We now need to add additional information about the dialog such as where it will be in the menu, the name of the action as well as the context needed (when it is active). This is achieved via the PlugableDialog interface. The plugable dialog provides three simple methods:

public interface PlugableDialog {

    public List<String> getMenuPath();

    public Class<? extends ControlDialog> getDialogClass();

    public ContextResponder getContext();

}
  • getMenuPath() - provides the path on the menu system where the dialog will be added.

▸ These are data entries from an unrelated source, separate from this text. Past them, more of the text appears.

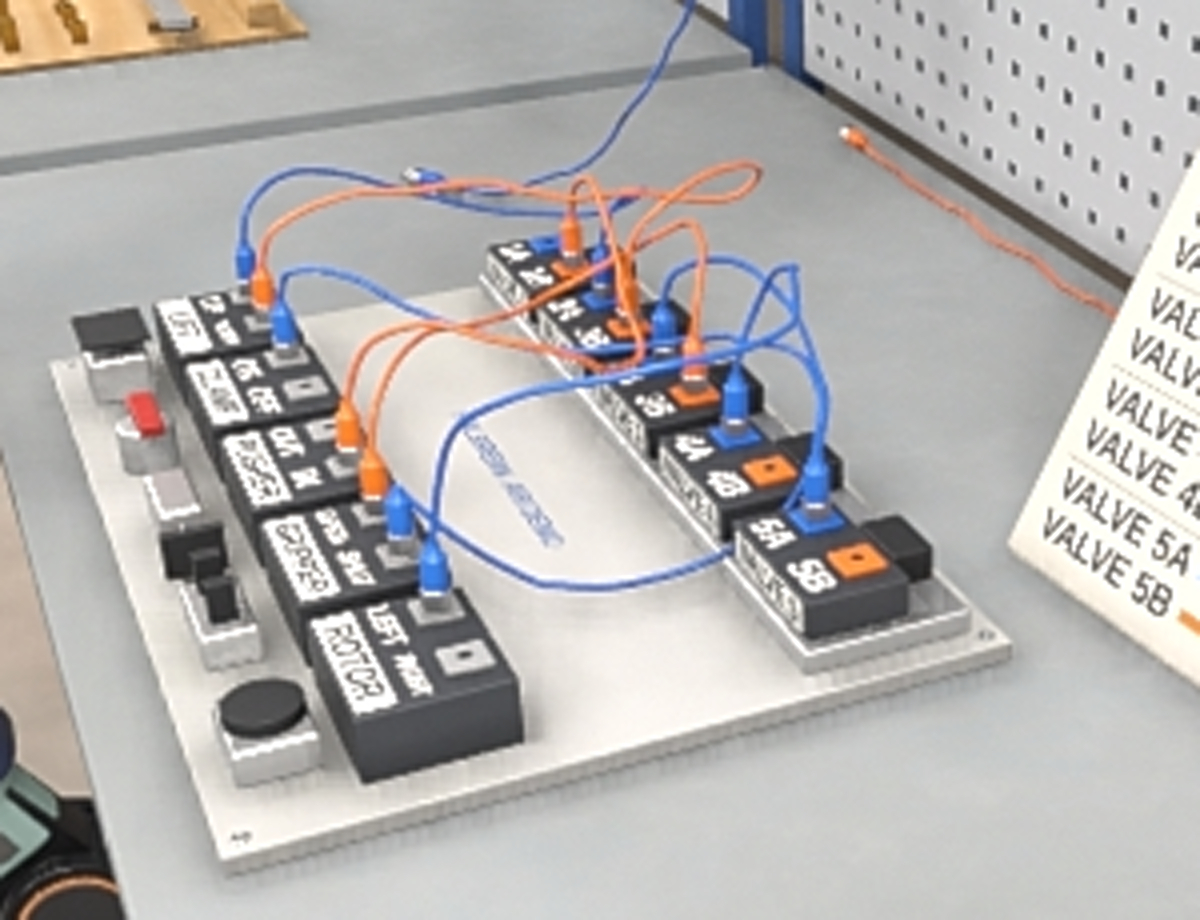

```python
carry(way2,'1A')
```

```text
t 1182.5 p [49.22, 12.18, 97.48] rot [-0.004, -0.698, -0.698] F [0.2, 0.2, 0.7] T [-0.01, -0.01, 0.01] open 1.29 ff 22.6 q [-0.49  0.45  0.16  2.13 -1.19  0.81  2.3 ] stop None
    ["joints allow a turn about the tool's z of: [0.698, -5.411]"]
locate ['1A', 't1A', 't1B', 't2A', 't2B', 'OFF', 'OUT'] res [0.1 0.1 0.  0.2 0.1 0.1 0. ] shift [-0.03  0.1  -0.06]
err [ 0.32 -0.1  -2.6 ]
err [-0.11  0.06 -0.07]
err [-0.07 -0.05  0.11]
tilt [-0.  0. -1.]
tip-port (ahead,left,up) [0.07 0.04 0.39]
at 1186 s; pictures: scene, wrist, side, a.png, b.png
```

New menus are automatically created for the dialog if needed.
  • getDialogClass() - provides the class of the dialog (the dialog is instantiated using reflection)
  • getContext() - the context needed for the dialog (e.g. when it is active)
public class PatternRenamePlugin implements PlugableDialog {

    @Override
    public List<String> getMenuPath() {
        // dialog will be on menu Tools>Plugins>... 
        return Arrays.asList("Tools", "Plugins");
    }

    @Override
    public Class<? extends ControlDialog> getDialogClass() {
        // our dialog class
        return PatternRename.class; 
    }

    @Override
    public ContextResponder getContext() {
        return new ContextResponder() {
            @Override
            public boolean getContext(ReconstructionManager reconstructionManager,
                                      Reconstruction         reconstruction,
                                      EntityCollection       selection) {
                // only available when one or more metabolites are selected
                return selection.hasSelection(Metabolite.class);
            }
        };
    }
}

The final step is create the configuration files. The service provider interface requires implementing classes to list themselves in the META-INF/services/* of the java archive .jar. We therefore need to create a file uk.ac.ebi.metingear.view.PlugableDialog and list our new dialog <your.package>.PatternRename. We also need more information about the menu item. This is provided by an action.properties file in the same package as the dialog:

PatternRename.Action.Name=Pattern Rename
PatternRename.Action.ShortDescription=Rename metabolites using a given pattern

To run Metingear with the plugin simply include the jar in the classpath (with any additionally required classpaths):

java -Xmx1G -Xms500M -cp Metingear-0.9-SNAPSHOT.jar:sample-extension-1.0.jar uk.ac.ebi.metingear.Main

*Although you can create custom looking dialogs this is outside the scope of this tutorial.